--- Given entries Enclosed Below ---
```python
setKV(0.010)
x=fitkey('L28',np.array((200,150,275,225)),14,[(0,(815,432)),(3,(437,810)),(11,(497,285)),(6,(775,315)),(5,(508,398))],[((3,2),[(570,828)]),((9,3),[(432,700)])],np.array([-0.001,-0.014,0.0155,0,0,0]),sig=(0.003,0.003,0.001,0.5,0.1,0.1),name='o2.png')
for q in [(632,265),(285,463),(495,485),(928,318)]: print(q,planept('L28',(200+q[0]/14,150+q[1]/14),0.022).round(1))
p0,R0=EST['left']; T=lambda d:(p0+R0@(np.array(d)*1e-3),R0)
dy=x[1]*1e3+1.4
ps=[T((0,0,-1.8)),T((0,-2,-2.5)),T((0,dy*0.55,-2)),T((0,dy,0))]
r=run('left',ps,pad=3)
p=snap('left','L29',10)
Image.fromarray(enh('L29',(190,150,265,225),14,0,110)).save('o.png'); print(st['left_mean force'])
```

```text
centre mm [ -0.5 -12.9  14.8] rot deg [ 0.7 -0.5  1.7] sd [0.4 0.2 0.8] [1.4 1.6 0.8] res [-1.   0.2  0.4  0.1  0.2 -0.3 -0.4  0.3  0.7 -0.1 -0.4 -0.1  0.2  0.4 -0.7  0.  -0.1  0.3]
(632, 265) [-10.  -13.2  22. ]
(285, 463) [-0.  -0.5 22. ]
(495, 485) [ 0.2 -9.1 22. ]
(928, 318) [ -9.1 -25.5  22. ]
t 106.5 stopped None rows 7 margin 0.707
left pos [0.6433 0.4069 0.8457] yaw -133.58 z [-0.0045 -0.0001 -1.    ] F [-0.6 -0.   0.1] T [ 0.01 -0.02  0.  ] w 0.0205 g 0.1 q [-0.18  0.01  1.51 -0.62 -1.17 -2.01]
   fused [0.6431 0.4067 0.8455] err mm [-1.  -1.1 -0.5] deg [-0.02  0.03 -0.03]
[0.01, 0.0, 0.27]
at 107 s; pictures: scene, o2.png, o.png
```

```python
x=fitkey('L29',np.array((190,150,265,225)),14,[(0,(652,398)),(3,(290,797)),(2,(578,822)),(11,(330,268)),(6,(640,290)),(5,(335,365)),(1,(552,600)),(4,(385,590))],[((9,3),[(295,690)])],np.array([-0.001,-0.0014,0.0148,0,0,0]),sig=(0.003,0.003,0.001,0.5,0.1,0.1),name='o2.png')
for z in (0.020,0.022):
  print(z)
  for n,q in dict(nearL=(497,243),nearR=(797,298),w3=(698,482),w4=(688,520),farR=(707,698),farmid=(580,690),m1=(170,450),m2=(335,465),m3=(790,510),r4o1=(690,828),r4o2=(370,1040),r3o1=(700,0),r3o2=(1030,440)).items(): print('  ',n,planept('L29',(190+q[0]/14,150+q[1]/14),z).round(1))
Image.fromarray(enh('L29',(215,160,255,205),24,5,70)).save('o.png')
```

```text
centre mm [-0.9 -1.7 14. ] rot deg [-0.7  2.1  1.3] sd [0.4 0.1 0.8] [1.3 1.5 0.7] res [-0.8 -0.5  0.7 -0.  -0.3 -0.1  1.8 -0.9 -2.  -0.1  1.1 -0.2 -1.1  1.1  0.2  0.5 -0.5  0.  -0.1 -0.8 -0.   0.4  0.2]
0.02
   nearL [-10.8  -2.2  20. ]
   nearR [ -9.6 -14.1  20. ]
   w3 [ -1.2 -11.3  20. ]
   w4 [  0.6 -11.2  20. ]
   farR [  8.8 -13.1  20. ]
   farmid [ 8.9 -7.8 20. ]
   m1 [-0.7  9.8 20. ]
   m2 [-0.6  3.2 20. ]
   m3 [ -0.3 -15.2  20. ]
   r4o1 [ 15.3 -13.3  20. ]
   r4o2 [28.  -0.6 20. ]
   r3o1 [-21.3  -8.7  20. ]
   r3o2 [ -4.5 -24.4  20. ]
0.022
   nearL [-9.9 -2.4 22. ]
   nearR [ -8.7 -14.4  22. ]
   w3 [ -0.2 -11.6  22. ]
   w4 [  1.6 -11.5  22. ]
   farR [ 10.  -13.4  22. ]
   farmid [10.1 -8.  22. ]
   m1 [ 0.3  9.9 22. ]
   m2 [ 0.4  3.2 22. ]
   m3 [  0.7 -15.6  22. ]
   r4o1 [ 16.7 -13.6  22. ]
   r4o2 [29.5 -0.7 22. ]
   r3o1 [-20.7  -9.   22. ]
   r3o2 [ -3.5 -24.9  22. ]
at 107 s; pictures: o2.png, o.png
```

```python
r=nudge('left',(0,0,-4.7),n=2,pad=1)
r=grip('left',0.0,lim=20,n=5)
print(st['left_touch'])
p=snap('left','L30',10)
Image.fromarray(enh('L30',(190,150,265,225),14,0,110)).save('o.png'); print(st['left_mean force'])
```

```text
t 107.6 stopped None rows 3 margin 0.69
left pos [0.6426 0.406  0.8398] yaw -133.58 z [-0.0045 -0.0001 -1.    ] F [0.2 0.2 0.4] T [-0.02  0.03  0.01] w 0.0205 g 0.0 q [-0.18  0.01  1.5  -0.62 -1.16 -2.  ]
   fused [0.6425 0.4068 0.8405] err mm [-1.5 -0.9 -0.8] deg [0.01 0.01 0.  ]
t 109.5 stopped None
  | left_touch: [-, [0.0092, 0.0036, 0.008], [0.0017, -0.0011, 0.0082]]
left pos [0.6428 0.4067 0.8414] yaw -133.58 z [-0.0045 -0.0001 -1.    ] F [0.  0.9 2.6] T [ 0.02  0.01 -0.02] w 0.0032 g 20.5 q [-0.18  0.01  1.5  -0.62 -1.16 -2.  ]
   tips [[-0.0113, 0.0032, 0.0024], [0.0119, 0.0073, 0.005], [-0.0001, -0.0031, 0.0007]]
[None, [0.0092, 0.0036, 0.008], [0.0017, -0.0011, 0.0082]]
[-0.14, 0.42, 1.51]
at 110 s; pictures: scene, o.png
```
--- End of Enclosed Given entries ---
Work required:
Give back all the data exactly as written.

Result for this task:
```python
setKV(0.010)
x=fitkey('L28',np.array((200,150,275,225)),14,[(0,(815,432)),(3,(437,810)),(11,(497,285)),(6,(775,315)),(5,(508,398))],[((3,2),[(570,828)]),((9,3),[(432,700)])],np.array([-0.001,-0.014,0.0155,0,0,0]),sig=(0.003,0.003,0.001,0.5,0.1,0.1),name='o2.png')
for q in [(632,265),(285,463),(495,485),(928,318)]: print(q,planept('L28',(200+q[0]/14,150+q[1]/14),0.022).round(1))
p0,R0=EST['left']; T=lambda d:(p0+R0@(np.array(d)*1e-3),R0)
dy=x[1]*1e3+1.4
ps=[T((0,0,-1.8)),T((0,-2,-2.5)),T((0,dy*0.55,-2)),T((0,dy,0))]
r=run('left',ps,pad=3)
p=snap('left','L29',10)
Image.fromarray(enh('L29',(190,150,265,225),14,0,110)).save('o.png'); print(st['left_mean force'])
```

```text
centre mm [ -0.5 -12.9  14.8] rot deg [ 0.7 -0.5  1.7] sd [0.4 0.2 0.8] [1.4 1.6 0.8] res [-1.   0.2  0.4  0.1  0.2 -0.3 -0.4  0.3  0.7 -0.1 -0.4 -0.1  0.2  0.4 -0.7  0.  -0.1  0.3]
(632, 265) [-10.  -13.2  22. ]
(285, 463) [-0.  -0.5 22. ]
(495, 485) [ 0.2 -9.1 22. ]
(928, 318) [ -9.1 -25.5  22. ]
t 106.5 stopped None rows 7 margin 0.707
left pos [0.6433 0.4069 0.8457] yaw -133.58 z [-0.0045 -0.0001 -1.    ] F [-0.6 -0.   0.1] T [ 0.01 -0.02  0.  ] w 0.0205 g 0.1 q [-0.18  0.01  1.51 -0.62 -1.17 -2.01]
   fused [0.6431 0.4067 0.8455] err mm [-1.  -1.1 -0.5] deg [-0.02  0.03 -0.03]
[0.01, 0.0, 0.27]
at 107 s; pictures: scene, o2.png, o.png
```

```python
x=fitkey('L29',np.array((190,150,265,225)),14,[(0,(652,398)),(3,(290,797)),(2,(578,822)),(11,(330,268)),(6,(640,290)),(5,(335,365)),(1,(552,600)),(4,(385,590))],[((9,3),[(295,690)])],np.array([-0.001,-0.0014,0.0148,0,0,0]),sig=(0.003,0.003,0.001,0.5,0.1,0.1),name='o2.png')
for z in (0.020,0.022):
  print(z)
  for n,q in dict(nearL=(497,243),nearR=(797,298),w3=(698,482),w4=(688,520),farR=(707,698),farmid=(580,690),m1=(170,450),m2=(335,465),m3=(790,510),r4o1=(690,828),r4o2=(370,1040),r3o1=(700,0),r3o2=(1030,440)).items(): print('  ',n,planept('L29',(190+q[0]/14,150+q[1]/14),z).round(1))
Image.fromarray(enh('L29',(215,160,255,205),24,5,70)).save('o.png')
```

```text
centre mm [-0.9 -1.7 14. ] rot deg [-0.7  2.1  1.3] sd [0.4 0.1 0.8] [1.3 1.5 0.7] res [-0.8 -0.5  0.7 -0.  -0.3 -0.1  1.8 -0.9 -2.  -0.1  1.1 -0.2 -1.1  1.1  0.2  0.5 -0.5  0.  -0.1 -0.8 -0.   0.4  0.2]
0.02
   nearL [-10.8  -2.2  20. ]
   nearR [ -9.6 -14.1  20. ]
   w3 [ -1.2 -11.3  20. ]
   w4 [  0.6 -11.2  20. ]
   farR [  8.8 -13.1  20. ]
   farmid [ 8.9 -7.8 20. ]
   m1 [-0.7  9.8 20. ]
   m2 [-0.6  3.2 20. ]
   m3 [ -0.3 -15.2  20. ]
   r4o1 [ 15.3 -13.3  20. ]
   r4o2 [28.  -0.6 20. ]
   r3o1 [-21.3  -8.7  20. ]
   r3o2 [ -4.5 -24.4  20. ]
0.022
   nearL [-9.9 -2.4 22. ]
   nearR [ -8.7 -14.4  22. ]
   w3 [ -0.2 -11.6  22. ]
   w4 [  1.6 -11.5  22. ]
   farR [ 10.  -13.4  22. ]
   farmid [10.1 -8.  22. ]
   m1 [ 0.3  9.9 22. ]
   m2 [ 0.4  3.2 22. ]
   m3 [  0.7 -15.6  22. ]
   r4o1 [ 16.7 -13.6  22. ]
   r4o2 [29.5 -0.7 22. ]
   r3o1 [-20.7  -9.   22. ]
   r3o2 [ -3.5 -24.9  22. ]
at 107 s; pictures: o2.png, o.png
```

```python
r=nudge('left',(0,0,-4.7),n=2,pad=1)
r=grip('left',0.0,lim=20,n=5)
print(st['left_touch'])
p=snap('left','L30',10)
Image.fromarray(enh('L30',(190,150,265,225),14,0,110)).save('o.png'); print(st['left_mean force'])
```

```text
t 107.6 stopped None rows 3 margin 0.69
left pos [0.6426 0.406  0.8398] yaw -133.58 z [-0.0045 -0.0001 -1.    ] F [0.2 0.2 0.4] T [-0.02  0.03  0.01] w 0.0205 g 0.0 q [-0.18  0.01  1.5  -0.62 -1.16 -2.  ]
   fused [0.6425 0.4068 0.8405] err mm [-1.5 -0.9 -0.8] deg [0.01 0.01 0.  ]
t 109.5 stopped None
  | left_touch: [-, [0.0092, 0.0036, 0.008], [0.0017, -0.0011, 0.0082]]
left pos [0.6428 0.4067 0.8414] yaw -133.58 z [-0.0045 -0.0001 -1.    ] F [0.  0.9 2.6] T [ 0.02  0.01 -0.02] w 0.0032 g 20.5 q [-0.18  0.01  1.5  -0.62 -1.16 -2.  ]
   tips [[-0.0113, 0.0032, 0.0024], [0.0119, 0.0073, 0.005], [-0.0001, -0.0031, 0.0007]]
[None, [0.0092, 0.0036, 0.008], [0.0017, -0.0011, 0.0082]]
[-0.14, 0.42, 1.51]
at 110 s; pictures: scene, o.png
```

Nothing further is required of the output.